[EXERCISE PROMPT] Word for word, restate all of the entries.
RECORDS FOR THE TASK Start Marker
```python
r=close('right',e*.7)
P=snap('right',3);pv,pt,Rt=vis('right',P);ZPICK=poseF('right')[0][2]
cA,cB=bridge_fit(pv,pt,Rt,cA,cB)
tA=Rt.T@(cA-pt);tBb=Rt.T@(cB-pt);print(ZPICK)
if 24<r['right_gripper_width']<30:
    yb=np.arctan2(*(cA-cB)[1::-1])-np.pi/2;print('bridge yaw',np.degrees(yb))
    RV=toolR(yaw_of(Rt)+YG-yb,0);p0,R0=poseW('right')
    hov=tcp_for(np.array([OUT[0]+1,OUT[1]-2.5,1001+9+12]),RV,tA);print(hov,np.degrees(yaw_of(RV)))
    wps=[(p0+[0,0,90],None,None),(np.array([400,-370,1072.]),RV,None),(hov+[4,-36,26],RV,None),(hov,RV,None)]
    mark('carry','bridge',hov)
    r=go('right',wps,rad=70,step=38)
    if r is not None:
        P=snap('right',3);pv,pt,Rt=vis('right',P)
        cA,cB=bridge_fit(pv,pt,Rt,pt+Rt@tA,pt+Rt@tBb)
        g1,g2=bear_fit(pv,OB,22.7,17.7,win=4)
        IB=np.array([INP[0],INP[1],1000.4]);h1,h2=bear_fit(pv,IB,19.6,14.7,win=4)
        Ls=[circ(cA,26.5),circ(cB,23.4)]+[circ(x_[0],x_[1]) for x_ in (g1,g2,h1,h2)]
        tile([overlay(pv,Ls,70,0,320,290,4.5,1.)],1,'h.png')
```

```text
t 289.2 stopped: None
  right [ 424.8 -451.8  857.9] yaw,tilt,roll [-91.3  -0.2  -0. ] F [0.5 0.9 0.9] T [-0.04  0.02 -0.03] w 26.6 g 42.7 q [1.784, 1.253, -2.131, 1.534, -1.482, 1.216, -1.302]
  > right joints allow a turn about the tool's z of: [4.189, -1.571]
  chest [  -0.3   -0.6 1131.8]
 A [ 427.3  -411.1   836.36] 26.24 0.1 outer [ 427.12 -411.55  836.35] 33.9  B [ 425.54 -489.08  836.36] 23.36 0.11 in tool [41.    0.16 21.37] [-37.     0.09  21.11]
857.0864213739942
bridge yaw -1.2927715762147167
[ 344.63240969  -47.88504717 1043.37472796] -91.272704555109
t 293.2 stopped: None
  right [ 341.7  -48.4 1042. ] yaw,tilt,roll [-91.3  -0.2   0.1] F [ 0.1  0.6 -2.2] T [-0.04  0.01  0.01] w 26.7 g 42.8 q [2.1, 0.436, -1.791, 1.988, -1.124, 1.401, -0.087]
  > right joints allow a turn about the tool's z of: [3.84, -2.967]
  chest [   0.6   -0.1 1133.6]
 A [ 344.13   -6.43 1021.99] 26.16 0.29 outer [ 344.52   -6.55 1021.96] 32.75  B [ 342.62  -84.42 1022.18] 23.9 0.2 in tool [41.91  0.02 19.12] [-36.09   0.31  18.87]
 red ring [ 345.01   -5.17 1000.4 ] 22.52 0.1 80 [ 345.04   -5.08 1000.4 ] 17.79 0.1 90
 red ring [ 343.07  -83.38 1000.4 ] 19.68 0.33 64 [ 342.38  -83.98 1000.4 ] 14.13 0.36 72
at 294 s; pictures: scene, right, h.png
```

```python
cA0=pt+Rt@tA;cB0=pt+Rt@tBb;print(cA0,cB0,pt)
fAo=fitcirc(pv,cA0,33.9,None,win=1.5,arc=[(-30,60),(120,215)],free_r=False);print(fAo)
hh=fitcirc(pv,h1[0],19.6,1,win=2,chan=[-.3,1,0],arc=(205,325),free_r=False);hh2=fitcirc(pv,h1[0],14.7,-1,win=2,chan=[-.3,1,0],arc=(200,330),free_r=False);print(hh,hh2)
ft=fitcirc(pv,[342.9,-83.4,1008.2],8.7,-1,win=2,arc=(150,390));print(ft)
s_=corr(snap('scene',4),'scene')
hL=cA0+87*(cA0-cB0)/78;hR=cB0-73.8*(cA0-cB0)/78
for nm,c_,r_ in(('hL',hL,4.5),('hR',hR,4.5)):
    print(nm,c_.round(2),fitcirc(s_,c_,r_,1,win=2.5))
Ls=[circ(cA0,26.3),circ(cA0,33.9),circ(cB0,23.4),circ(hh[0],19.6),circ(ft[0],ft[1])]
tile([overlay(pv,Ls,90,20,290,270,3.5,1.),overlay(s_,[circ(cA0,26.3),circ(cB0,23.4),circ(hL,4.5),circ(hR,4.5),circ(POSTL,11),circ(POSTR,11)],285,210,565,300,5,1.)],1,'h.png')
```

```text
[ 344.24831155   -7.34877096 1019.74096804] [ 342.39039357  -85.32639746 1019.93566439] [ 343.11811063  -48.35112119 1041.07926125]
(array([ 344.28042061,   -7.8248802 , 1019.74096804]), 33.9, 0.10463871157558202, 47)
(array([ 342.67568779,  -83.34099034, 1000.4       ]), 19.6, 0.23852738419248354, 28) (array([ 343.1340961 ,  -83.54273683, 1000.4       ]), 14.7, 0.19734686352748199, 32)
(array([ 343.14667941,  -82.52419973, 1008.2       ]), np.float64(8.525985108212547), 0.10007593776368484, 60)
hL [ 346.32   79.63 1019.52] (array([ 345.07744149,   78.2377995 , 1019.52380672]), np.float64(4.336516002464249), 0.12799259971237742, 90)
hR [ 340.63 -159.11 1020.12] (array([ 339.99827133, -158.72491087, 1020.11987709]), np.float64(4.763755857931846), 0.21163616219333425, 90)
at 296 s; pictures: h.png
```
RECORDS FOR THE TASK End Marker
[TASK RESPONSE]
```python
r=close('right',e*.7)
P=snap('right',3);pv,pt,Rt=vis('right',P);ZPICK=poseF('right')[0][2]
cA,cB=bridge_fit(pv,pt,Rt,cA,cB)
tA=Rt.T@(cA-pt);tBb=Rt.T@(cB-pt);print(ZPICK)
if 24<r['right_gripper_width']<30:
    yb=np.arctan2(*(cA-cB)[1::-1])-np.pi/2;print('bridge yaw',np.degrees(yb))
    RV=toolR(yaw_of(Rt)+YG-yb,0);p0,R0=poseW('right')
    hov=tcp_for(np.array([OUT[0]+1,OUT[1]-2.5,1001+9+12]),RV,tA);print(hov,np.degrees(yaw_of(RV)))
    wps=[(p0+[0,0,90],None,None),(np.array([400,-370,1072.]),RV,None),(hov+[4,-36,26],RV,None),(hov,RV,None)]
    mark('carry','bridge',hov)
    r=go('right',wps,rad=70,step=38)
    if r is not None:
        P=snap('right',3);pv,pt,Rt=vis('right',P)
        cA,cB=bridge_fit(pv,pt,Rt,pt+Rt@tA,pt+Rt@tBb)
        g1,g2=bear_fit(pv,OB,22.7,17.7,win=4)
        IB=np.array([INP[0],INP[1],1000.4]);h1,h2=bear_fit(pv,IB,19.6,14.7,win=4)
        Ls=[circ(cA,26.5),circ(cB,23.4)]+[circ(x_[0],x_[1]) for x_ in (g1,g2,h1,h2)]
        tile([overlay(pv,Ls,70,0,320,290,4.5,1.)],1,'h.png')
```

```text
t 289.2 stopped: None
  right [ 424.8 -451.8  857.9] yaw,tilt,roll [-91.3  -0.2  -0. ] F [0.5 0.9 0.9] T [-0.04  0.02 -0.03] w 26.6 g 42.7 q [1.784, 1.253, -2.131, 1.534, -1.482, 1.216, -1.302]
  > right joints allow a turn about the tool's z of: [4.189, -1.571]
  chest [  -0.3   -0.6 1131.8]
 A [ 427.3  -411.1   836.36] 26.24 0.1 outer [ 427.12 -411.55  836.35] 33.9  B [ 425.54 -489.08  836.36] 23.36 0.11 in tool [41.    0.16 21.37] [-37.     0.09  21.11]
857.0864213739942
bridge yaw -1.2927715762147167
[ 344.63240969  -47.88504717 1043.37472796] -91.272704555109
t 293.2 stopped: None
  right [ 341.7  -48.4 1042. ] yaw,tilt,roll [-91.3  -0.2   0.1] F [ 0.1  0.6 -2.2] T [-0.04  0.01  0.01] w 26.7 g 42.8 q [2.1, 0.436, -1.791, 1.988, -1.124, 1.401, -0.087]
  > right joints allow a turn about the tool's z of: [3.84, -2.967]
  chest [   0.6   -0.1 1133.6]
 A [ 344.13   -6.43 1021.99] 26.16 0.29 outer [ 344.52   -6.55 1021.96] 32.75  B [ 342.62  -84.42 1022.18] 23.9 0.2 in tool [41.91  0.02 19.12] [-36.09   0.31  18.87]
 red ring [ 345.01   -5.17 1000.4 ] 22.52 0.1 80 [ 345.04   -5.08 1000.4 ] 17.79 0.1 90
 red ring [ 343.07  -83.38 1000.4 ] 19.68 0.33 64 [ 342.38  -83.98 1000.4 ] 14.13 0.36 72
at 294 s; pictures: scene, right, h.png
```

```python
cA0=pt+Rt@tA;cB0=pt+Rt@tBb;print(cA0,cB0,pt)
fAo=fitcirc(pv,cA0,33.9,None,win=1.5,arc=[(-30,60),(120,215)],free_r=False);print(fAo)
hh=fitcirc(pv,h1[0],19.6,1,win=2,chan=[-.3,1,0],arc=(205,325),free_r=False);hh2=fitcirc(pv,h1[0],14.7,-1,win=2,chan=[-.3,1,0],arc=(200,330),free_r=False);print(hh,hh2)
ft=fitcirc(pv,[342.9,-83.4,1008.2],8.7,-1,win=2,arc=(150,390));print(ft)
s_=corr(snap('scene',4),'scene')
hL=cA0+87*(cA0-cB0)/78;hR=cB0-73.8*(cA0-cB0)/78
for nm,c_,r_ in(('hL',hL,4.5),('hR',hR,4.5)):
    print(nm,c_.round(2),fitcirc(s_,c_,r_,1,win=2.5))
Ls=[circ(cA0,26.3),circ(cA0,33.9),circ(cB0,23.4),circ(hh[0],19.6),circ(ft[0],ft[1])]
tile([overlay(pv,Ls,90,20,290,270,3.5,1.),overlay(s_,[circ(cA0,26.3),circ(cB0,23.4),circ(hL,4.5),circ(hR,4.5),circ(POSTL,11),circ(POSTR,11)],285,210,565,300,5,1.)],1,'h.png')
```

```text
[ 344.24831155   -7.34877096 1019.74096804] [ 342.39039357  -85.32639746 1019.93566439] [ 343.11811063  -48.35112119 1041.07926125]
(array([ 344.28042061,   -7.8248802 , 1019.74096804]), 33.9, 0.10463871157558202, 47)
(array([ 342.67568779,  -83.34099034, 1000.4       ]), 19.6, 0.23852738419248354, 28) (array([ 343.1340961 ,  -83.54273683, 1000.4       ]), 14.7, 0.19734686352748199, 32)
(array([ 343.14667941,  -82.52419973, 1008.2       ]), np.float64(8.525985108212547), 0.10007593776368484, 60)
hL [ 346.32   79.63 1019.52] (array([ 345.07744149,   78.2377995 , 1019.52380672]), np.float64(4.336516002464249), 0.12799259971237742, 90)
hR [ 340.63 -159.11 1020.12] (array([ 339.99827133, -158.72491087, 1020.11987709]), np.float64(4.763755857931846), 0.21163616219333425, 90)
at 296 s; pictures: h.png
```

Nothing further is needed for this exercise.